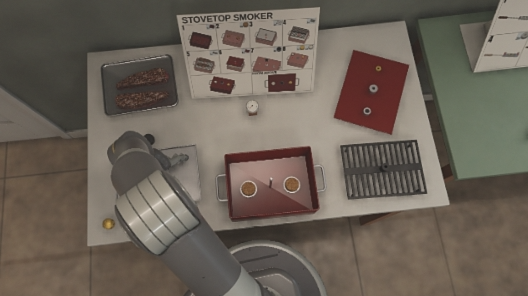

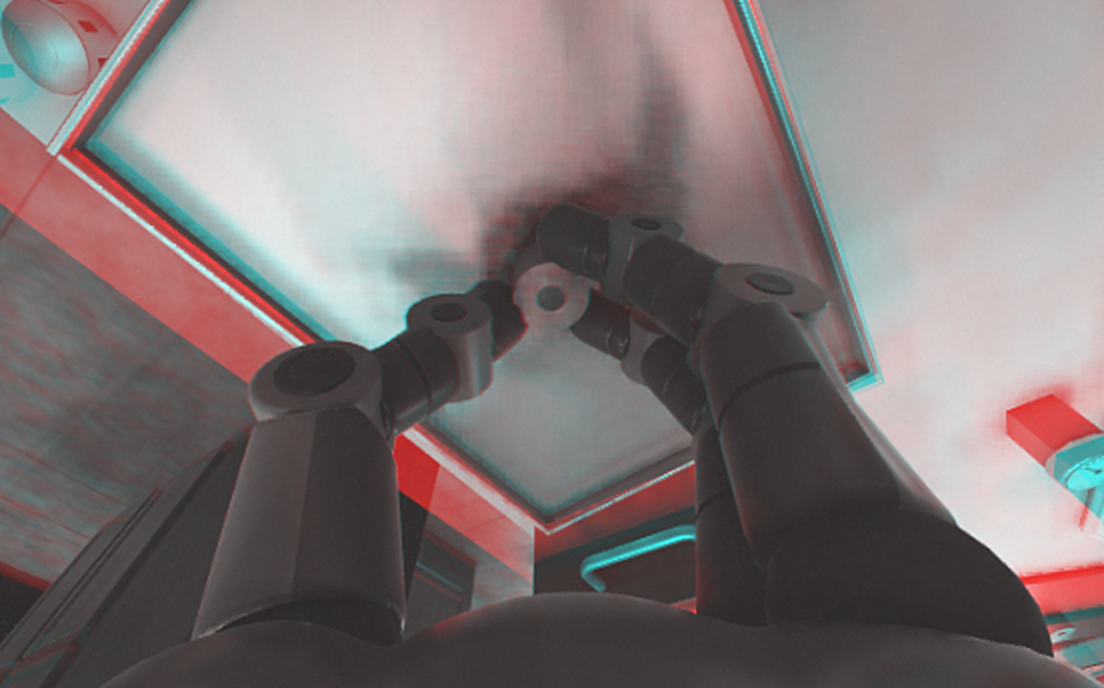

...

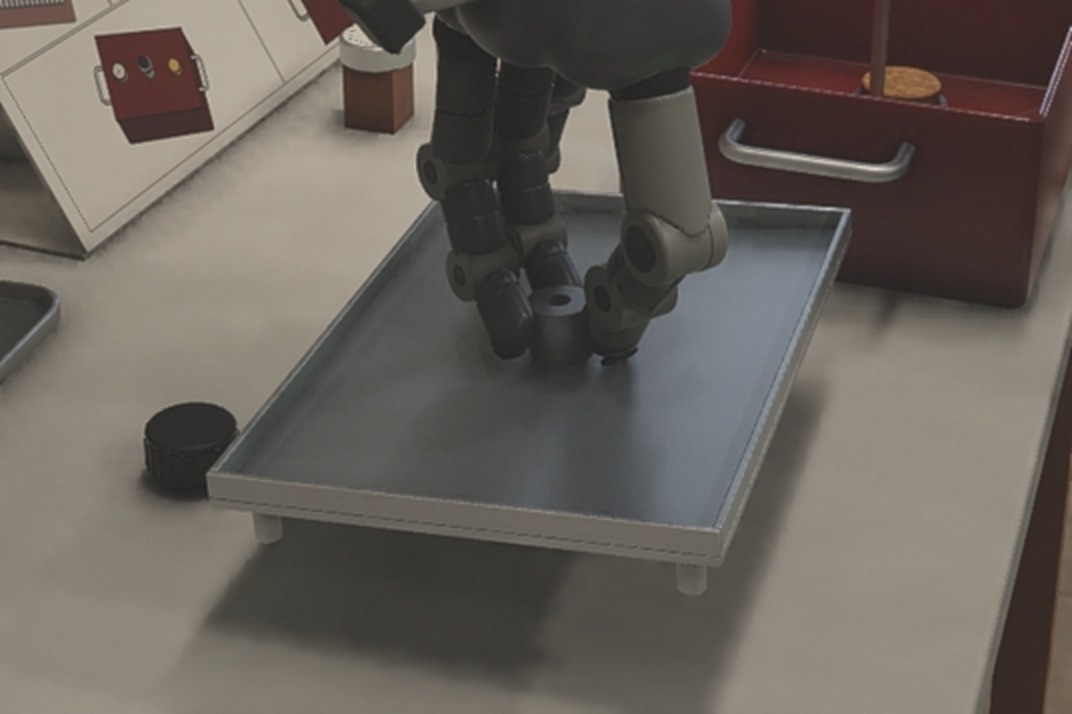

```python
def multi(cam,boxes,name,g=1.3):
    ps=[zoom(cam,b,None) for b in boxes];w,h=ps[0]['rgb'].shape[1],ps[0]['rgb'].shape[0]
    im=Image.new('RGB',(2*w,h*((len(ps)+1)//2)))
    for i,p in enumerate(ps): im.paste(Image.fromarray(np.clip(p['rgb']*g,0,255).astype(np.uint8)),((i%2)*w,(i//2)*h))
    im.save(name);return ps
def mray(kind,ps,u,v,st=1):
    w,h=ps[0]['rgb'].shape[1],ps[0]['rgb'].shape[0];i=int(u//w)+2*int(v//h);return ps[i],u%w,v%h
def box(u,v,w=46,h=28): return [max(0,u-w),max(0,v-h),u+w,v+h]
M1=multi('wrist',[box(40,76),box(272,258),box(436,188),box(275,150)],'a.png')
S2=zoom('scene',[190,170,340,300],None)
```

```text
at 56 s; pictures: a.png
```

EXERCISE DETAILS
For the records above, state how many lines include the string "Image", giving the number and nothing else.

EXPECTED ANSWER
2